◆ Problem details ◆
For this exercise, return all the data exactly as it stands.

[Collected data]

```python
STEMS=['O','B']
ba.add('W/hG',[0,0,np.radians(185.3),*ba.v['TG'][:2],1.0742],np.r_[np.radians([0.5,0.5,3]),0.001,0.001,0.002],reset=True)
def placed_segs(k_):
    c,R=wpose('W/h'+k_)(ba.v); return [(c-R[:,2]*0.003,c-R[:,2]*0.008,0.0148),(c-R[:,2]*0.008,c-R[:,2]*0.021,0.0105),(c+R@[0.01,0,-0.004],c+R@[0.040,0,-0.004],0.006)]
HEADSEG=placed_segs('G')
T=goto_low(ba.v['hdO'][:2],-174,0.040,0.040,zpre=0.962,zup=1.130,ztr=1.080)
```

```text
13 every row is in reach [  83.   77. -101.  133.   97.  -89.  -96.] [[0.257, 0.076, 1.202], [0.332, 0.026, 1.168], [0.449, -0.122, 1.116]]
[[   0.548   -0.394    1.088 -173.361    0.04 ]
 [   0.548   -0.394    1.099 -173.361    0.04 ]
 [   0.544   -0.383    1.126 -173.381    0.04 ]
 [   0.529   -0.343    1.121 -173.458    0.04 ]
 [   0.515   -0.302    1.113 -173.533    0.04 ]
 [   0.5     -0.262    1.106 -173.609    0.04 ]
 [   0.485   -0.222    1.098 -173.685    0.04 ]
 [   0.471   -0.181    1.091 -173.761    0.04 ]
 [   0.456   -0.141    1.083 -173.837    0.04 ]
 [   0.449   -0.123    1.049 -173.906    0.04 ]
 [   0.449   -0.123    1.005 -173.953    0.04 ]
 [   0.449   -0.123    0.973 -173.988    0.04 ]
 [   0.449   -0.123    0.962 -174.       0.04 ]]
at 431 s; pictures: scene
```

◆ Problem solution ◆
```python
STEMS=['O','B']
ba.add('W/hG',[0,0,np.radians(185.3),*ba.v['TG'][:2],1.0742],np.r_[np.radians([0.5,0.5,3]),0.001,0.001,0.002],reset=True)
def placed_segs(k_):
    c,R=wpose('W/h'+k_)(ba.v); return [(c-R[:,2]*0.003,c-R[:,2]*0.008,0.0148),(c-R[:,2]*0.008,c-R[:,2]*0.021,0.0105),(c+R@[0.01,0,-0.004],c+R@[0.040,0,-0.004],0.006)]
HEADSEG=placed_segs('G')
T=goto_low(ba.v['hdO'][:2],-174,0.040,0.040,zpre=0.962,zup=1.130,ztr=1.080)
```

```text
13 every row is in reach [  83.   77. -101.  133.   97.  -89.  -96.] [[0.257, 0.076, 1.202], [0.332, 0.026, 1.168], [0.449, -0.122, 1.116]]
[[   0.548   -0.394    1.088 -173.361    0.04 ]
 [   0.548   -0.394    1.099 -173.361    0.04 ]
 [   0.544   -0.383    1.126 -173.381    0.04 ]
 [   0.529   -0.343    1.121 -173.458    0.04 ]
 [   0.515   -0.302    1.113 -173.533    0.04 ]
 [   0.5     -0.262    1.106 -173.609    0.04 ]
 [   0.485   -0.222    1.098 -173.685    0.04 ]
 [   0.471   -0.181    1.091 -173.761    0.04 ]
 [   0.456   -0.141    1.083 -173.837    0.04 ]
 [   0.449   -0.123    1.049 -173.906    0.04 ]
 [   0.449   -0.123    1.005 -173.953    0.04 ]
 [   0.449   -0.123    0.973 -173.988    0.04 ]
 [   0.449   -0.123    0.962 -174.       0.04 ]]
at 431 s; pictures: scene
```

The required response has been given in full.